2023年08月06日 17時00分更新

フラウンホーファー IIS

フラウンホーファー IIS

安倍元首相も感銘を受けていた?

 安倍晋三元内閣総理大臣はかつて、フラウンホーファー研究機構にならうような組織が日本にもあった方がいいと述べたそうだ。結果、その名が一躍広まった経緯もある。日本にも産業技術総合研究所や理化学研究所があるが、フラウンホーファー研究機構は公務員ではなく、ビジネス分野に近い研究機関だ。

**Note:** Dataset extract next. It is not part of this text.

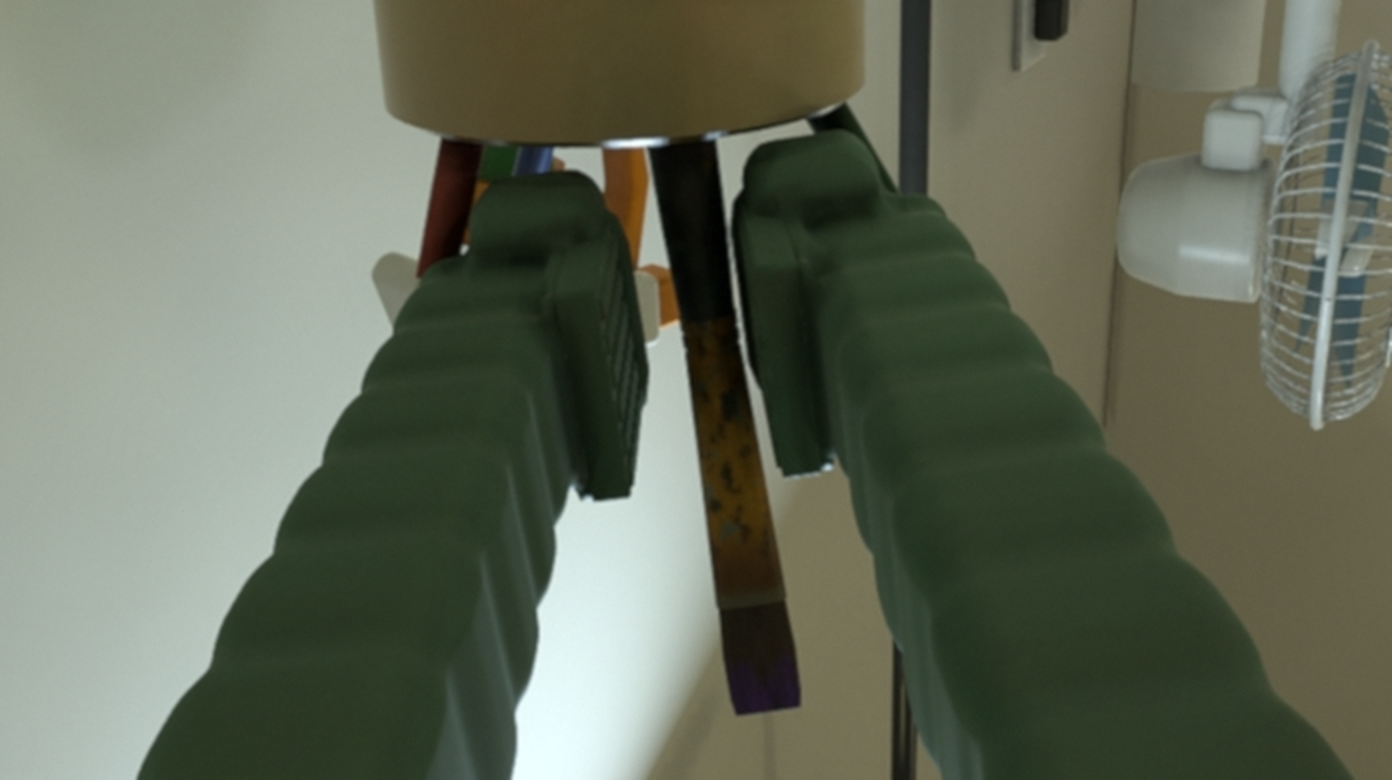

 フラウンホーファー IISで生まれた最初の有名なコーデックはMP3である。MP3はもともと研究者が音楽をコンピューターで扱えるファイルにできないかと考えて始まった基礎研究のテーマだった。当初はだれもそれに意義を見出せなかったという。しかし、インターネットによって、それが爆発的に広まった。その後もAAC, HE-AAC, xHE-AAC, AAC-LD, MPEG-Hなどさまざまな用途に使える、オーディオコーデックを世に出している。

名前こそ似ているが、MP3とLC3は別物?

 LC3はLE Audioの標準コーデックとして採用されて知られるようになった。名は似ているがLC3はMP3(やAAC)の延長上にある技術ではない。これは私も錯誤していたのだが、それを説明する。

 LC3はスウェーデンの通信機器メーカーであるエリクソンと共同開発した技術で、端的に言うと低遅延・高音質・通信安定性を特徴としている。LC3とは"Low Complexity Communication Codec"(低複雑性)の略語である。シンプルで負荷が低いという意味だ。そして、"Communication(コミュニケーション)"という言葉も実は重要である。

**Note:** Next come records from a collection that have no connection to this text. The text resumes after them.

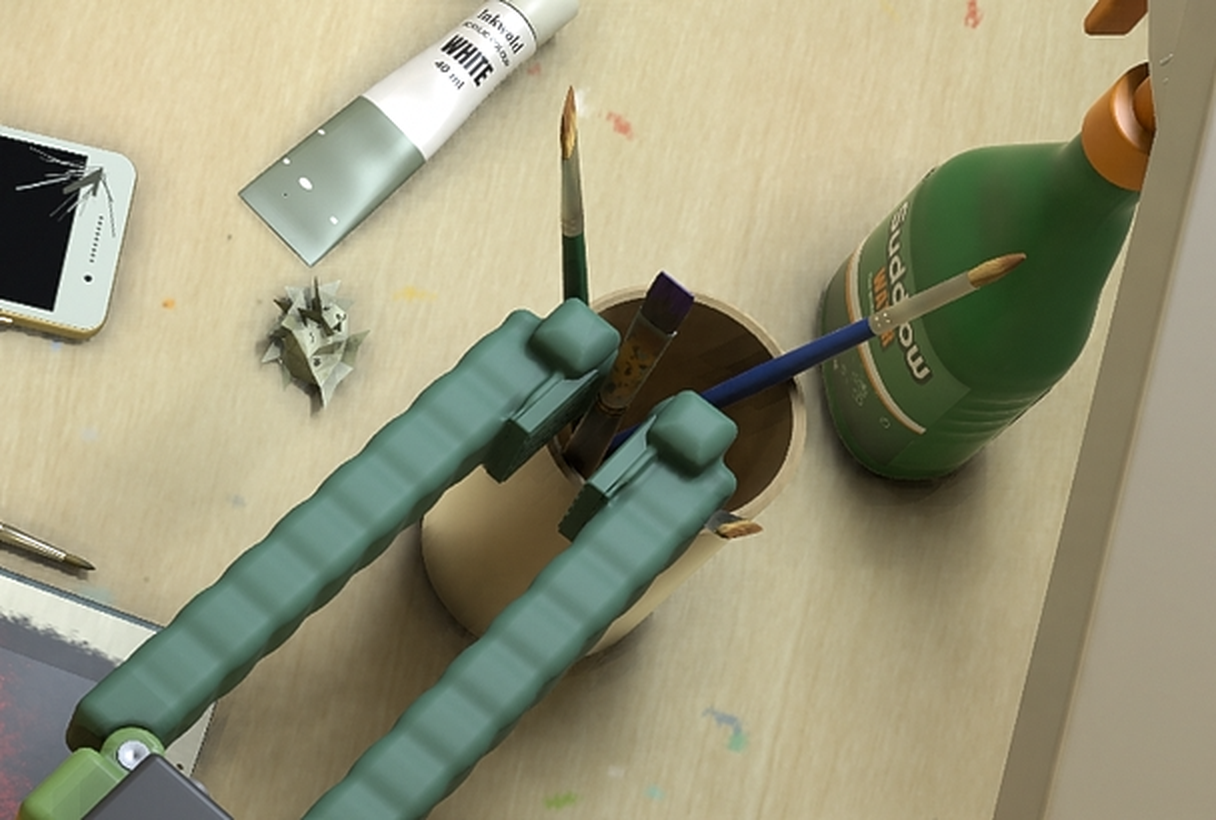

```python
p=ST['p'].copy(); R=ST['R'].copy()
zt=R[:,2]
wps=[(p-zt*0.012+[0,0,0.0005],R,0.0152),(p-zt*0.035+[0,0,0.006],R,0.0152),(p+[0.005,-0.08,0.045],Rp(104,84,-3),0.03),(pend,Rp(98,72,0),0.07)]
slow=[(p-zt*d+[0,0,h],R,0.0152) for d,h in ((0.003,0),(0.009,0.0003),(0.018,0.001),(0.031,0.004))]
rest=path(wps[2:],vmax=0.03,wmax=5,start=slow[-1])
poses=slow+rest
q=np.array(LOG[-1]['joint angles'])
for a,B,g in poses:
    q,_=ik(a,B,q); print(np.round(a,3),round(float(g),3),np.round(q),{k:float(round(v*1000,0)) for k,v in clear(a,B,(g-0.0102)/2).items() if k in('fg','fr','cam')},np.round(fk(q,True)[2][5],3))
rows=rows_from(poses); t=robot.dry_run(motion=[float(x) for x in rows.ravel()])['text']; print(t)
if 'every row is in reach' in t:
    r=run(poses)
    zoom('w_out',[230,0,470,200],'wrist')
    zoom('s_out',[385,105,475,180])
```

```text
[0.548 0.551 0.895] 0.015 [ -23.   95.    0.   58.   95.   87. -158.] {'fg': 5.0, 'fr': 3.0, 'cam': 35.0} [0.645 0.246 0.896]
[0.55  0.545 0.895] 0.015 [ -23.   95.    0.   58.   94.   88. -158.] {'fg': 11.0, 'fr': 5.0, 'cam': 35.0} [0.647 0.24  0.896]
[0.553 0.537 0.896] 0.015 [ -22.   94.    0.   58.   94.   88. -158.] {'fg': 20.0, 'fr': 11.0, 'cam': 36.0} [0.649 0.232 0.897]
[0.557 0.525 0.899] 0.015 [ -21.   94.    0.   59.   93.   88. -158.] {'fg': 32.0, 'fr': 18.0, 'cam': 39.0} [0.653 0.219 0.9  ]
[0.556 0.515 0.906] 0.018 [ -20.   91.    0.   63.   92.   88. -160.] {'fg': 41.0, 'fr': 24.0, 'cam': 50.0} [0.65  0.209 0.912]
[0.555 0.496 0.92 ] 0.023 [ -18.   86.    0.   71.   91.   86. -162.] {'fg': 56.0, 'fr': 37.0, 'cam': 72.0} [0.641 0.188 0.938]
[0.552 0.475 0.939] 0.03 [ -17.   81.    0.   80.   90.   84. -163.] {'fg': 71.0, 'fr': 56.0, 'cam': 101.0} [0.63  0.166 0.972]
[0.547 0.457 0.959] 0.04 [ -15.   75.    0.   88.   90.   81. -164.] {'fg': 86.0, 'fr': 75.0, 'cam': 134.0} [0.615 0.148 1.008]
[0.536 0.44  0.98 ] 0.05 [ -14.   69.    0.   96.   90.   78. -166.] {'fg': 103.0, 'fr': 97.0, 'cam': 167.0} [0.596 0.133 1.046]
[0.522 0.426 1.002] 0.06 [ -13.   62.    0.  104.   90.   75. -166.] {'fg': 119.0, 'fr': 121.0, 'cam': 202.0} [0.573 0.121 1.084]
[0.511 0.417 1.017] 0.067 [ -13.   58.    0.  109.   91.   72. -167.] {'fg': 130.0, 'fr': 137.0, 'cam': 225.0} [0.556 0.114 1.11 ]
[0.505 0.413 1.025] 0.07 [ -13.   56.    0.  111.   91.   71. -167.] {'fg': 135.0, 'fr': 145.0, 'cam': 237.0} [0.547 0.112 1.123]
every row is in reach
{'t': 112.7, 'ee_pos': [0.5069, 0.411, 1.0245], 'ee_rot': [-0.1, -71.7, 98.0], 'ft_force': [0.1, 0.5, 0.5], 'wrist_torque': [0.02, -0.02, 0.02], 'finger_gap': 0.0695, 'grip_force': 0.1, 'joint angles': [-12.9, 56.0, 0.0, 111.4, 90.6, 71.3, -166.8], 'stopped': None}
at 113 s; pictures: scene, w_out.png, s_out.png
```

 つまり、MP3やAACとは異なる送り手と受け手で相互にやり取りするためのコーデックであるということだ。リッピングのために作られたものでなければ、放送局や配信サービスからデータを一方的に送るための技術でもない。スマートフォンとイヤホンを相互に通信するための技術なのだ。そのためにキーとなるのが低遅延性である。

 通信には遅延がつきものだが、放送局のスタジオからAACで配信した音声が1秒遅れて家庭に届いても問題にはなりにくい。しかし、スタジオと現場のレポーターとのやり取りではどうか。1秒の遅延でもコミュニケーションが取りにくくなる。放送業界では、AAC-LD(Low Delay)という長距離で通話するための技術を用いているという。AAC-LDとLC3は直接の互換性はないが、考え方はその延長線上にある。

 LE Audioの低遅延性は、LC3コーデックとアイソクロナス転送の合わせ技で実現されている。Bluetooth 5.2で導入したアイソクロナス転送は常に同じ間隔でデータを送る方式であり、バッファーを最小限にできる。さらに、LC3はデータのフレーム長がとても短いので、バッファサイズが小さくて済む。コミュニケーション向けというLC3コーデックの設計意図がLE Audioの目的にうまくかみ合ったのである。

 LC3には、拡張規格のLC3plusも登場している。フラウンホーファーIISの活動については今後とも注目していきたい。